Base salary represents the fixed portion of the compensation of our Named Executive Officers. We use base salaries to attract and retain highly qualified individuals to help us manage our business and achieve our annual and long-term performance objectives. Generally, we establish the initial base salaries of our Named Executive Officers through arm’s-length negotiation at the time we hire or promote an individual, considering his or her position, qualifications, experience and the base salaries of our other executive officers. Thereafter, the human capital committee reviews the base salaries of our executive officers from time to time and makes adjustments as it deems necessary or appropriate.

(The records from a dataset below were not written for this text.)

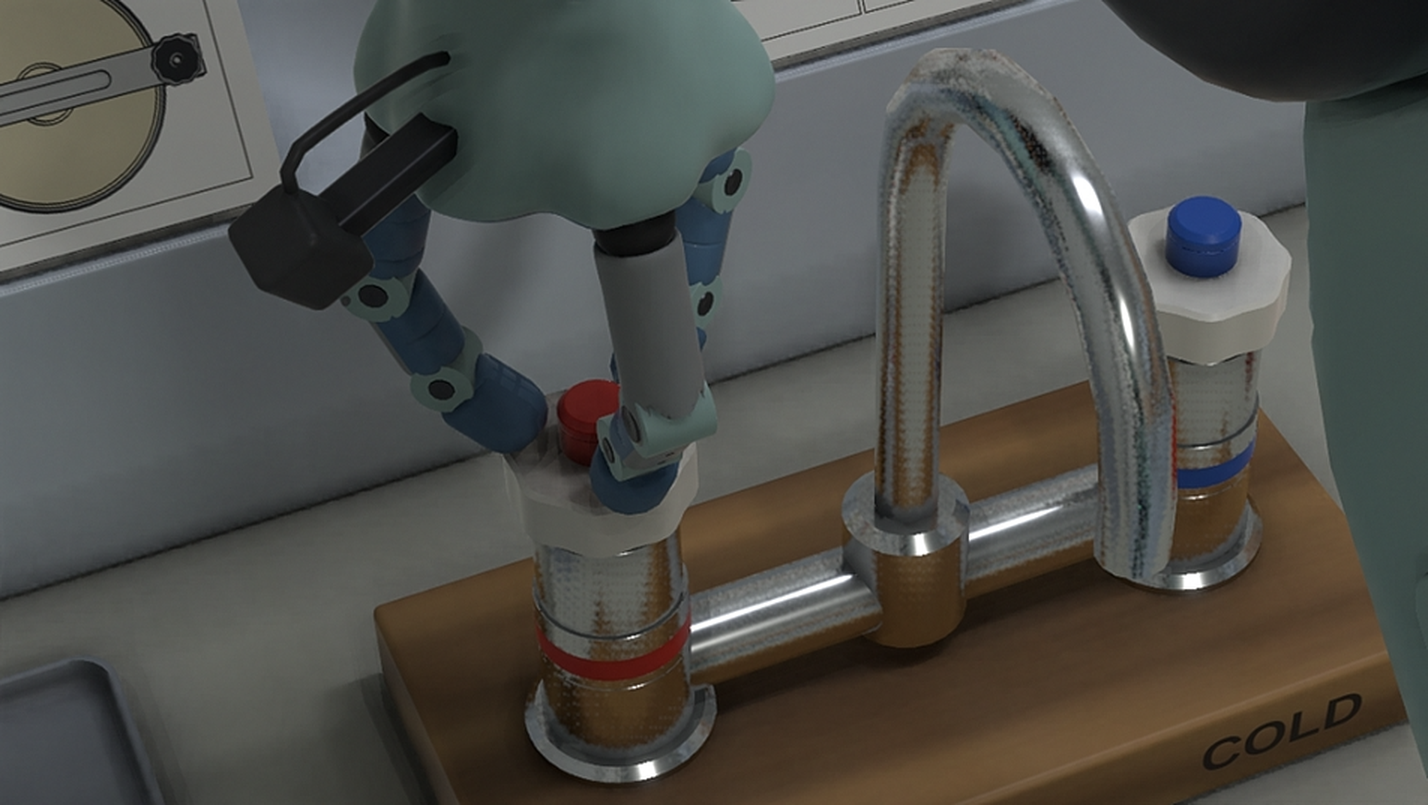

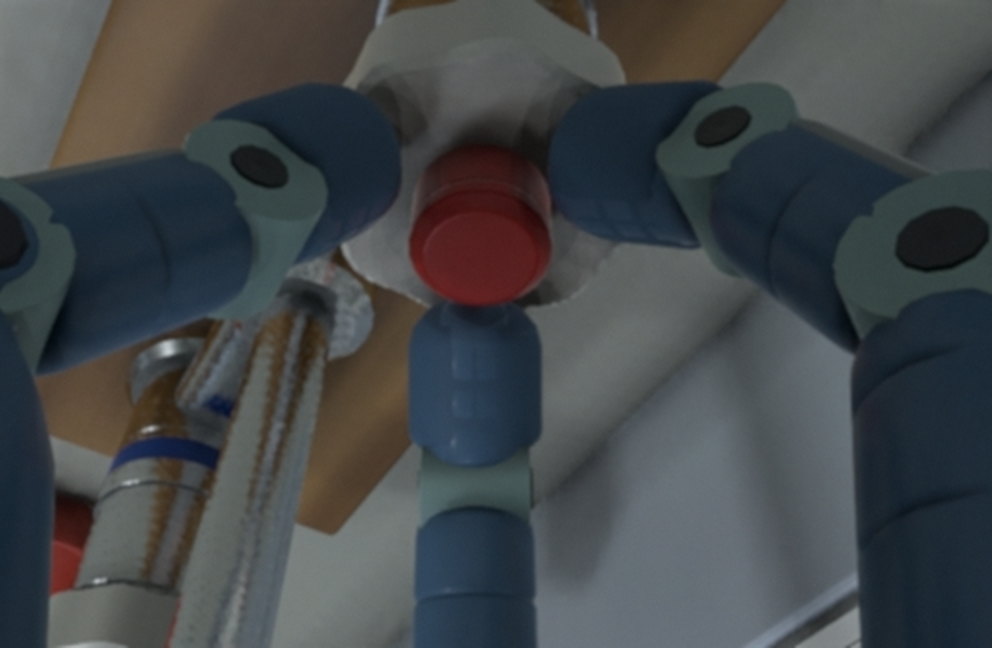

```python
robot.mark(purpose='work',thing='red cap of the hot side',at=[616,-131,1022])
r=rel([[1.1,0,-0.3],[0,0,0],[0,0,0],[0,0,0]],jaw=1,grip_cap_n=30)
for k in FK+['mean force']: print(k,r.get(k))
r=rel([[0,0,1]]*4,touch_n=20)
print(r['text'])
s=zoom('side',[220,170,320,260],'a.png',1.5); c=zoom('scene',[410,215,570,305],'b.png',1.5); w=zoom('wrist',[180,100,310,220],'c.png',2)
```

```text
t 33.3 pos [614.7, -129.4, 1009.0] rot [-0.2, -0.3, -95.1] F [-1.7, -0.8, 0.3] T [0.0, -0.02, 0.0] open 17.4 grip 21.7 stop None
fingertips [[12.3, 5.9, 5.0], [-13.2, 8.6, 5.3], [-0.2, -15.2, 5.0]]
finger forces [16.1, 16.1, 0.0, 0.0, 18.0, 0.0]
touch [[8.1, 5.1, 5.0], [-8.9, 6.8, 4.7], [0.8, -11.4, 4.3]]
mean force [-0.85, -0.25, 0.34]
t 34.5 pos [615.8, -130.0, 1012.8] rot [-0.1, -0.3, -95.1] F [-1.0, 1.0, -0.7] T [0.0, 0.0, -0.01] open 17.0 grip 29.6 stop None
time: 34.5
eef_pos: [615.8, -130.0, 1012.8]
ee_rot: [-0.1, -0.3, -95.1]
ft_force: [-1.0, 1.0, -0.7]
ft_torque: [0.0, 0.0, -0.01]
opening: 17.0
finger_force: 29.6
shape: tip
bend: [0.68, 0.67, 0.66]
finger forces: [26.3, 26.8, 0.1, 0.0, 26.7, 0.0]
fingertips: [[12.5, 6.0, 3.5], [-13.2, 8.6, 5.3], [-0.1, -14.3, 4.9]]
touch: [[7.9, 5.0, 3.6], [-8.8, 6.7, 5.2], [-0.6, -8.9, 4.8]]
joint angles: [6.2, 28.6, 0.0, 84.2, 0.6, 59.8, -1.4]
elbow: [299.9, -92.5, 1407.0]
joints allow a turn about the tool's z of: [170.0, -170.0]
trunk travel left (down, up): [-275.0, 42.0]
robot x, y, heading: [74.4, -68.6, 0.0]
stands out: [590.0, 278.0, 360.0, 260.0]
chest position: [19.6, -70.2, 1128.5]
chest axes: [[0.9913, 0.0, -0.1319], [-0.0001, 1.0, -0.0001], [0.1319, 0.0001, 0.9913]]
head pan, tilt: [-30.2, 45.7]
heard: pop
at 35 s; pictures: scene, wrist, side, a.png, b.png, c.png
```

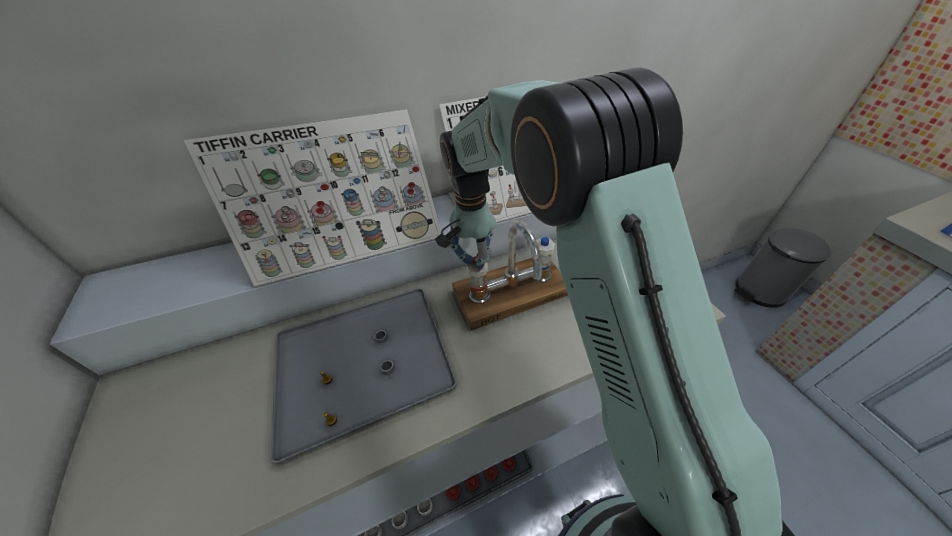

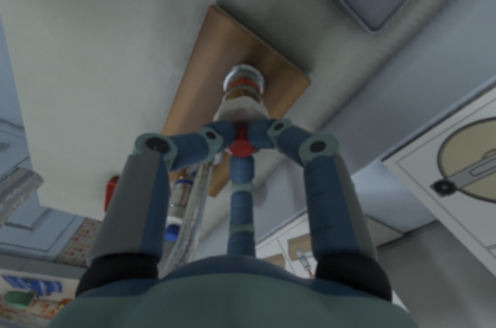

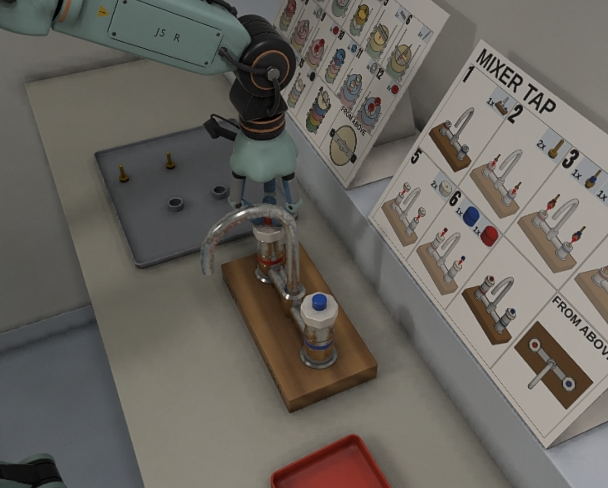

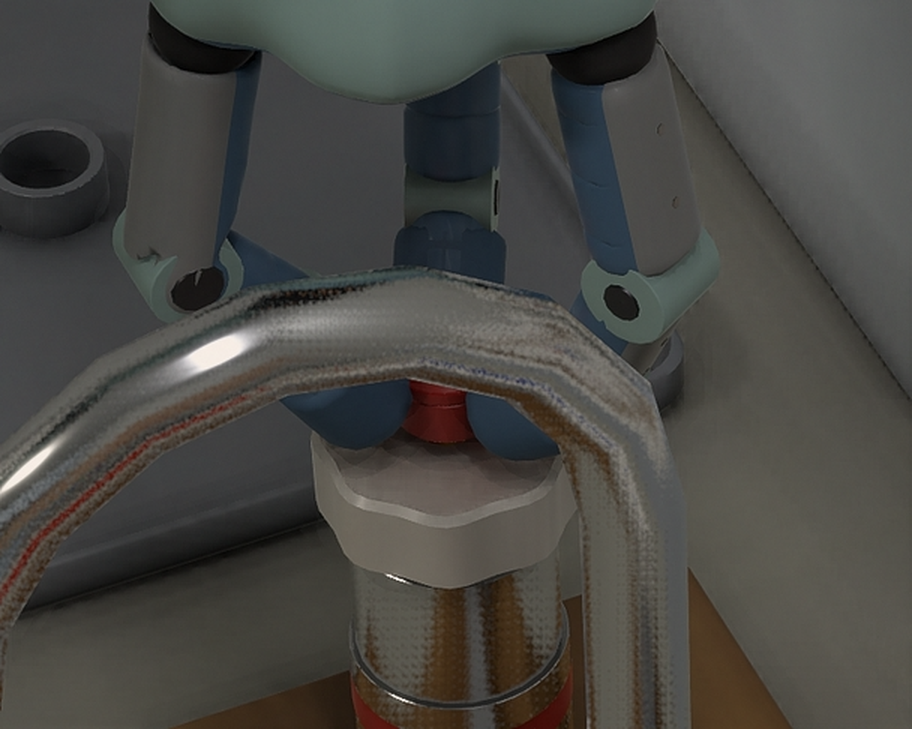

In 2020, Named Executive Officer base salary increases were based on individual performance and responsibilities. Overall, these salary amounts align with the tenure and performance of the executives and are validated through the market competitiveness study. Effective April 1, 2020, Mr. Evans’s annual base salary was increased from $324,925 to $334,672. There were no changes to the base salary of our other Named Executive Officers in 2020. Effective January 1, 2021, Mr. Flanagan's base salary was increased from $895,000 to $1,000,000 and Mr. Long’s base salary was increased from $460,000 to $500,000. Effective April 1, 2021, Ms. Wilson's base salary was increased from $465,000 to $500,000.

The table below shows the annual salaries for our Named Executive Officers.

Named Executive Officer
2019 Base Salary
Increase Percentage
2020 Base Salary
Mr. Flanagan
$895,000
0.0%
$895,000
Ms. Wilson
N/A
N/A
$465,000
Mr. Evans
$324,925
3.0%
$334,672
Mr. Long
$460,000
0.0%
$460,000

Annual Cash Incentives

Each year, the human capital committee approves an annual cash incentive bonus plan for our Named Executive Officers. We use annual cash incentive bonuses to compensate our Named Executive Officers for achieving corporate performance objectives, as well as for their individual performance.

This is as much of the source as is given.